La
muerte de Jesús en la cruz no es un fracaso. Su muerte trae vida. Más aún, vida
sin fin, vida eterna. La vida, la predicación, pero, sobre todo, la muerte de
Jesucristo es el acto supremo de amor de Dios. Dios-Padre no quiere que se
pierda ni uno solo de nosotros. Nos ama de forma individual, personalizada, no de
manera colectiva. Cada ser humano es objeto personal del amor de Dios. El
periodo de la Cuaresma nos prepara para apreciar en toda su intensidad el acto
sublime del amor de donación de Jesús.
La
oscuridad de la muerte, en Jesús se convierte en luz. Él es «la luz que vino al
mundo» Pero hay el peligro de que prefiramos «la tiniebla a la luz» La causa de
Jesús vale la pena: es luz. El mundo está lleno de oscuridad, de injusticias,
de atentados a la dignidad de la persona, de mal. Pero otro mundo es posible.

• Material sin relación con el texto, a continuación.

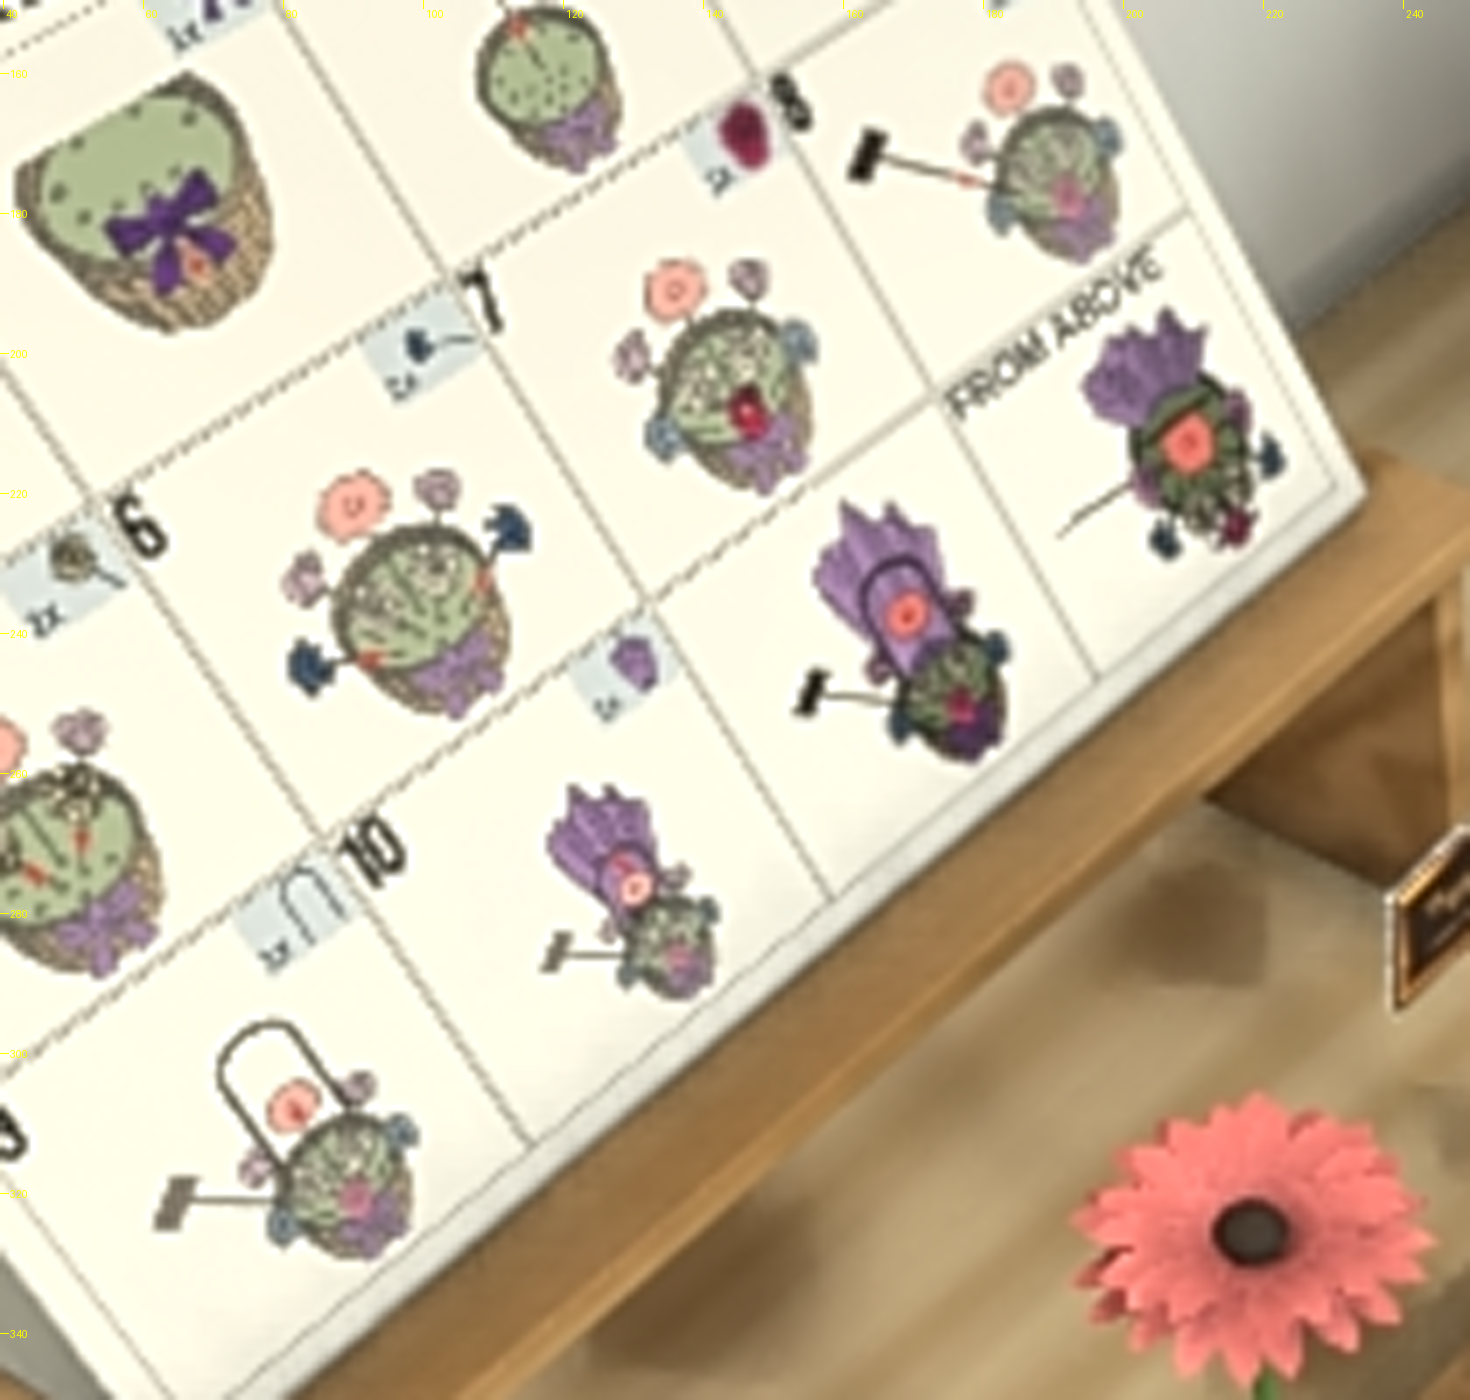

La cruz, la muerte y la resurrección de Jesús nos lo anuncian, lo inauguran. El
amor inmenso de Dios, hecho carne en Jesús, nos muestra el único camino
posible, el del amor. Un amor que nos empuja a luchar para que sea respetada la
dignidad de cada persona, a reconocer en el otro a un hermano o una hermana, a
hacer propios los sufrimientos y las necesidades de cada persona. Es más fácil,
es verdad, una vida soporífera, en el que sólo cuenta mi ego, yo y mi entorno
más próximo, el pasármelo bien, el no complicarme la vida. Pero esa no fue la
opción de Jesús; no es luz; no es vida inagotable.